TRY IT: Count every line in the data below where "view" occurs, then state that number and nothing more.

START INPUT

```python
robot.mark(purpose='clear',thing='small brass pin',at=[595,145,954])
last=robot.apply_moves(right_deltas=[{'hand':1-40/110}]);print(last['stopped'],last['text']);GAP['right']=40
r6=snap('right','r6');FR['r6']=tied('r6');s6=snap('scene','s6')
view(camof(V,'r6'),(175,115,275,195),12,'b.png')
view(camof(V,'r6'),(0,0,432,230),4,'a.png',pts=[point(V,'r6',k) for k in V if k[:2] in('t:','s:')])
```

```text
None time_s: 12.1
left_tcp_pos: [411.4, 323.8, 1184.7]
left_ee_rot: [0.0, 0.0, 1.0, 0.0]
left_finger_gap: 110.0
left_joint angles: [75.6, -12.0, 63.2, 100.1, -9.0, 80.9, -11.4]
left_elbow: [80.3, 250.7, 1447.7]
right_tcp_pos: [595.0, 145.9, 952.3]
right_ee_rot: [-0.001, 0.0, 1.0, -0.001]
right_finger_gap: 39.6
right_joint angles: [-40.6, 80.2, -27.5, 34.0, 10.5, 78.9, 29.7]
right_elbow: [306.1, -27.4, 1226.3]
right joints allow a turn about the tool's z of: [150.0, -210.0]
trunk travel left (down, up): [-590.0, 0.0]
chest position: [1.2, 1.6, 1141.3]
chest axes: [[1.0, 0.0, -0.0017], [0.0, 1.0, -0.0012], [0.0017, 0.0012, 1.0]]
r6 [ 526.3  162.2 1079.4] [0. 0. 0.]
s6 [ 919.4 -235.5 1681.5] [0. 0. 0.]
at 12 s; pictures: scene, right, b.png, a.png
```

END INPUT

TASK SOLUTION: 2